- DVD cover art
- Genre: Biography Drama
- Based on: Return to Earth by Buzz Aldrin with Wayne Warga
- Directed by: Jud Taylor
- Starring: Cliff Robertson; Shirley Knight; Charles Cioffi; Ralph Bellamy; Stefanie Powers;
- Music by: Billy Goldenberg
- Country of origin: United States
- Original language: English

Production
- Executive producers: Rupert Hitzig Alan King
- Producer: Jud Taylor
- Cinematography: Frank Stanley
- Editor: Ronald J. Fagan
- Running time: 74 minutes
- Production company: King-Hitzig Productions

Original release
- Network: ABC
- Release: May 14, 1976

= Return to Earth (film) =

Return to Earth is an American biopic television film that originally aired on May 14, 1976 on ABC. The film stars Cliff Robertson as astronaut Buzz Aldrin and Shirley Knight as Joan Aldrin.

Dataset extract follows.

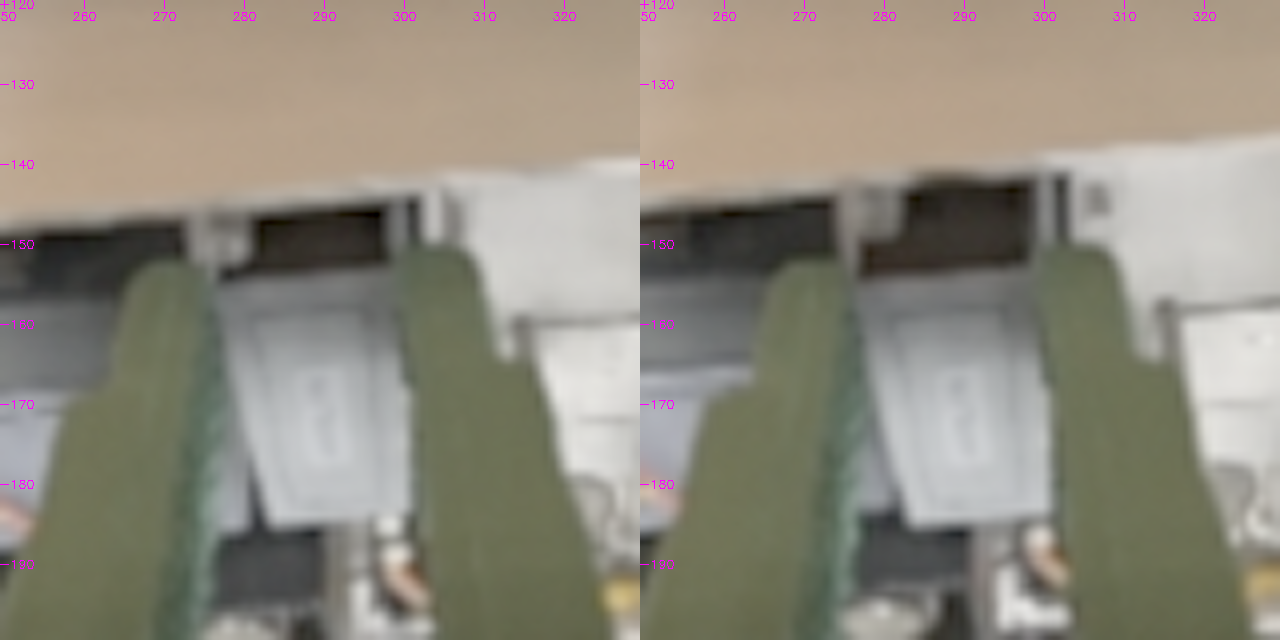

Based upon Aldrin's 1973 book of the same name, the film dramatizes the emotional difficulties of Aldrin's life following his 1969 trip to the Moon on Apollo 11. The film was directed by Jud Taylor, and Aldrin served as a consultant.

==Plot==
Based upon his own book of his ordeals, the film is the story of Buzz Aldrin, the second man to walk on the Moon, and the problems he had after the mission and his return to Earth, including the breakup of his marriage, his struggles with clinical depression and alcoholism, and his hospitalization for psychiatric problems.

==Cast==
- Cliff Robertson as Col. Edwin E. 'Buzz' Aldrin Jr.
- Shirley Knight as Joan Aldrin
- Charles Cioffi as Dr. Sam Mayhill
- Ralph Bellamy as Col. Edwin E. Aldrin
- Stefanie Powers as Marianne
- Kraig Metzinger as Andy Aldrin
- Alexandra Taylor as Jan Aldrin
- Tony Marks as Mike Aldrin
- Stephen Pearlman as Dr. Hotfield
- Stefan Gierasch as Al Davis
- Mark Roberts
- Lance Henriksen
- Conard Fowkes
- George D. Wallace
- Robert Karnes
- Davis Roberts
- Robert Williams
- Shelley Mitchell

==Production==
Robertson's casting was announced in September 1975.

==Reception==
The Los Angeles Times called it "decent, well acted, uninspired."